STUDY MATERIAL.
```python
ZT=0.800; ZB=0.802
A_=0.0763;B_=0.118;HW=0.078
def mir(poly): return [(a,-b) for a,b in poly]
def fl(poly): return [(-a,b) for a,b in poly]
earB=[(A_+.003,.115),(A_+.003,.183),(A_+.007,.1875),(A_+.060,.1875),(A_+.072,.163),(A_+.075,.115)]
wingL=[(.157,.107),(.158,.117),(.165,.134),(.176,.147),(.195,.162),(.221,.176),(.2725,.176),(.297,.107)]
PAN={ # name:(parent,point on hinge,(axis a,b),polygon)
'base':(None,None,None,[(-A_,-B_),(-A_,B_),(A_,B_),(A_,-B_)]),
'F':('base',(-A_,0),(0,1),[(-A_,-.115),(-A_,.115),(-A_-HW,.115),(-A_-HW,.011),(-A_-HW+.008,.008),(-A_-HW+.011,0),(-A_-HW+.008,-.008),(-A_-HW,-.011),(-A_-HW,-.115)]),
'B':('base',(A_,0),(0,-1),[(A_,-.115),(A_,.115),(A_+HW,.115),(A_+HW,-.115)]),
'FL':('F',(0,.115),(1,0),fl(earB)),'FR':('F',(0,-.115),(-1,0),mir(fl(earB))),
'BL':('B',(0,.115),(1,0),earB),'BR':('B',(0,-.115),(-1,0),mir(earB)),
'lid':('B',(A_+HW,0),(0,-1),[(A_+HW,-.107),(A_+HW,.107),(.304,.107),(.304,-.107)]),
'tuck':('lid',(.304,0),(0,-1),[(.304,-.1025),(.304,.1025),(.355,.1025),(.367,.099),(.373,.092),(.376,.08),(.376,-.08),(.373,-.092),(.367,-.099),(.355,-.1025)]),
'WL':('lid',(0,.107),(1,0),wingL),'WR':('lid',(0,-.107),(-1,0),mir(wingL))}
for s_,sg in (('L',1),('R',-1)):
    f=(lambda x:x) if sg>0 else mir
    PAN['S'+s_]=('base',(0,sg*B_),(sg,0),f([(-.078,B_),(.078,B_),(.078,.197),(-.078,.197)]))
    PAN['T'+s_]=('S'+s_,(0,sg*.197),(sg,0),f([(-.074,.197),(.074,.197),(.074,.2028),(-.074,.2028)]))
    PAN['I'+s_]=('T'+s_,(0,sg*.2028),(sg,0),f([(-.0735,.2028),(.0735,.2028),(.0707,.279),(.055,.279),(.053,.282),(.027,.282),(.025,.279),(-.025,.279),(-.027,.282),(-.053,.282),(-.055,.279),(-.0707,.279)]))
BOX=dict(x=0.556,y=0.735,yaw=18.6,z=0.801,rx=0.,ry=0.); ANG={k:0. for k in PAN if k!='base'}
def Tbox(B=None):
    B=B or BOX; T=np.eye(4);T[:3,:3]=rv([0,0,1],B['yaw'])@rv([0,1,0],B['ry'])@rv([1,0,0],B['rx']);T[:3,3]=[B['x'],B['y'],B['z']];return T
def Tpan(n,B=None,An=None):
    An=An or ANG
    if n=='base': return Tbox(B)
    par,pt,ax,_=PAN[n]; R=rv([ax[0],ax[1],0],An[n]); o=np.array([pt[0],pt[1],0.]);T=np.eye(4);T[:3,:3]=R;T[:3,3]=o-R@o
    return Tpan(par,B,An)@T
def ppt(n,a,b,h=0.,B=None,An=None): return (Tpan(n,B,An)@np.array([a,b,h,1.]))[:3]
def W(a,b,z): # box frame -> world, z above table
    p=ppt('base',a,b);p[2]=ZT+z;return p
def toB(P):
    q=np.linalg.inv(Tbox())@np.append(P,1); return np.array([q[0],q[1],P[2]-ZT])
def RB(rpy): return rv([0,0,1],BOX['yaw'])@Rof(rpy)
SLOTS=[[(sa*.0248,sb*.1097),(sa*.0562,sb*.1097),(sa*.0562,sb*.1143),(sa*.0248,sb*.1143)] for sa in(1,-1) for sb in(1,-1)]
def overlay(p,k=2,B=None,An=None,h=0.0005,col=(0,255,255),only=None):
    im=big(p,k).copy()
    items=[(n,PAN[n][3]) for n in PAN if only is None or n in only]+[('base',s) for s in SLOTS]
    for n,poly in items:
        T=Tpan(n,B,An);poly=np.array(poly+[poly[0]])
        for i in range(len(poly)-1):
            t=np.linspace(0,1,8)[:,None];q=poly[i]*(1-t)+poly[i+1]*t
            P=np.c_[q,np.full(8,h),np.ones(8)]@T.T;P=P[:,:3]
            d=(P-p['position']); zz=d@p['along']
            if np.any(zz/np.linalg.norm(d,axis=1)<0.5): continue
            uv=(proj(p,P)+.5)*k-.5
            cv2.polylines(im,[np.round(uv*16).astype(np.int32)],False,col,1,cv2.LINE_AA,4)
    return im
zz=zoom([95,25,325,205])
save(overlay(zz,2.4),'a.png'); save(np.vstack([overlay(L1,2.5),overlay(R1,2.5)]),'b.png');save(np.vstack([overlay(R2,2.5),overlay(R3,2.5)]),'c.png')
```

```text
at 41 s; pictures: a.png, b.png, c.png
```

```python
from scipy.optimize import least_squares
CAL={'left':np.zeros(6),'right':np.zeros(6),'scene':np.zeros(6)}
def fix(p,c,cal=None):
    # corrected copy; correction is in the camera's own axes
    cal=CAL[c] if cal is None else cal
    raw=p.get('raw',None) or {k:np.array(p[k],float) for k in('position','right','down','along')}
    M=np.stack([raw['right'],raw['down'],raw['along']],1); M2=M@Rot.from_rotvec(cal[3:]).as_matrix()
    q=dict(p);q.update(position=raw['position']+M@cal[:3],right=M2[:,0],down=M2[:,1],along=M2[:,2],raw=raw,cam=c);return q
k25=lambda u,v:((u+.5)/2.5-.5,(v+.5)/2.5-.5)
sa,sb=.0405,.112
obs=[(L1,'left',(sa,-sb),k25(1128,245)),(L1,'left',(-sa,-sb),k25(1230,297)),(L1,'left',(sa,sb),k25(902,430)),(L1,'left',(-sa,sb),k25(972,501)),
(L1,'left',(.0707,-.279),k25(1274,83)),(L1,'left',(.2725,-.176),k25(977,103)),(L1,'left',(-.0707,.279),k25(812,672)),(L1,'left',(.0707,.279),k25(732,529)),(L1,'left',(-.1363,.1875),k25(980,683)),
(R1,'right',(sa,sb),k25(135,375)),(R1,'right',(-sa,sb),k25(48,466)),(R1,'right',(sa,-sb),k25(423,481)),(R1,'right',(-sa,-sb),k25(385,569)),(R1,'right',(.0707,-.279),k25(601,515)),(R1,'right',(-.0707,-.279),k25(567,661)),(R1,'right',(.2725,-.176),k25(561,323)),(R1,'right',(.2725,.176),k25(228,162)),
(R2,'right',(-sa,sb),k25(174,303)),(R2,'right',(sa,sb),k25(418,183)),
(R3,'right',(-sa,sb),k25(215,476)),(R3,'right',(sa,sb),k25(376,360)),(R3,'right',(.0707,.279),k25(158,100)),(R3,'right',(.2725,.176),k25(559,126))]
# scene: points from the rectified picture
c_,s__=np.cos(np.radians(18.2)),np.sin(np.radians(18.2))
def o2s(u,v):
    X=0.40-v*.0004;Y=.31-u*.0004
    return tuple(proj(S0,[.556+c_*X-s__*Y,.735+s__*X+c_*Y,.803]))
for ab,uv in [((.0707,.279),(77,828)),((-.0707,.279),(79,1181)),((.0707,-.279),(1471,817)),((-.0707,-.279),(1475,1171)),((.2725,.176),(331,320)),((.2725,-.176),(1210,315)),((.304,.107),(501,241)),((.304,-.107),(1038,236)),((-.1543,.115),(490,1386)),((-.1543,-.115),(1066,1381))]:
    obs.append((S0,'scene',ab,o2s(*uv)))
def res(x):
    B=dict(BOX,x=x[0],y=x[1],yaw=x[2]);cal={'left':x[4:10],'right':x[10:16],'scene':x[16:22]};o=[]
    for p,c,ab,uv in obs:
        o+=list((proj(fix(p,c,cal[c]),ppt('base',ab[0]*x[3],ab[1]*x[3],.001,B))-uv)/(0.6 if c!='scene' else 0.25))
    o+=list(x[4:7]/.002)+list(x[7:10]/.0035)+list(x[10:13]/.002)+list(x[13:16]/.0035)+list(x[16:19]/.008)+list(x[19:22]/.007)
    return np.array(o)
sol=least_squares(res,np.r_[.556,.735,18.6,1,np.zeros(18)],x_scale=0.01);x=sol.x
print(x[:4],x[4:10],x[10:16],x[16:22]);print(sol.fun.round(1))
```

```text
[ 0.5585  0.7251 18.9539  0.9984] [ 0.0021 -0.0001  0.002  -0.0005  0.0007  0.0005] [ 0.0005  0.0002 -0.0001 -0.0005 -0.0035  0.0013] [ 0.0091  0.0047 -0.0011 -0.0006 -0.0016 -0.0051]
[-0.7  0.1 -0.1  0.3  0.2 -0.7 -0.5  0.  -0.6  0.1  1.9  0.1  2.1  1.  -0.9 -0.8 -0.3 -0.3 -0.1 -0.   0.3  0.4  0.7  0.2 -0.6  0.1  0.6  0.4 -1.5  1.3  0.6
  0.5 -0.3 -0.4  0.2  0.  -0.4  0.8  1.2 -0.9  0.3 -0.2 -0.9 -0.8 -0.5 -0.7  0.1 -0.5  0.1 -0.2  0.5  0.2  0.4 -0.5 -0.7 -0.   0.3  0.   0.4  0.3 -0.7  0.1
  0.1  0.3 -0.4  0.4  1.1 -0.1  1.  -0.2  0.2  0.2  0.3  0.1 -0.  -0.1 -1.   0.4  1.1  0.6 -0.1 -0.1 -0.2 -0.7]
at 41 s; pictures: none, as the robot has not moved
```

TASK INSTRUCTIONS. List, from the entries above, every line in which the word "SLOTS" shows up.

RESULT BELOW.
SLOTS=[[(sa*.0248,sb*.1097),(sa*.0562,sb*.1097),(sa*.0562,sb*.1143),(sa*.0248,sb*.1143)] for sa in(1,-1) for sb in(1,-1)]
    items=[(n,PAN[n][3]) for n in PAN if only is None or n in only]+[('base',s) for s in SLOTS]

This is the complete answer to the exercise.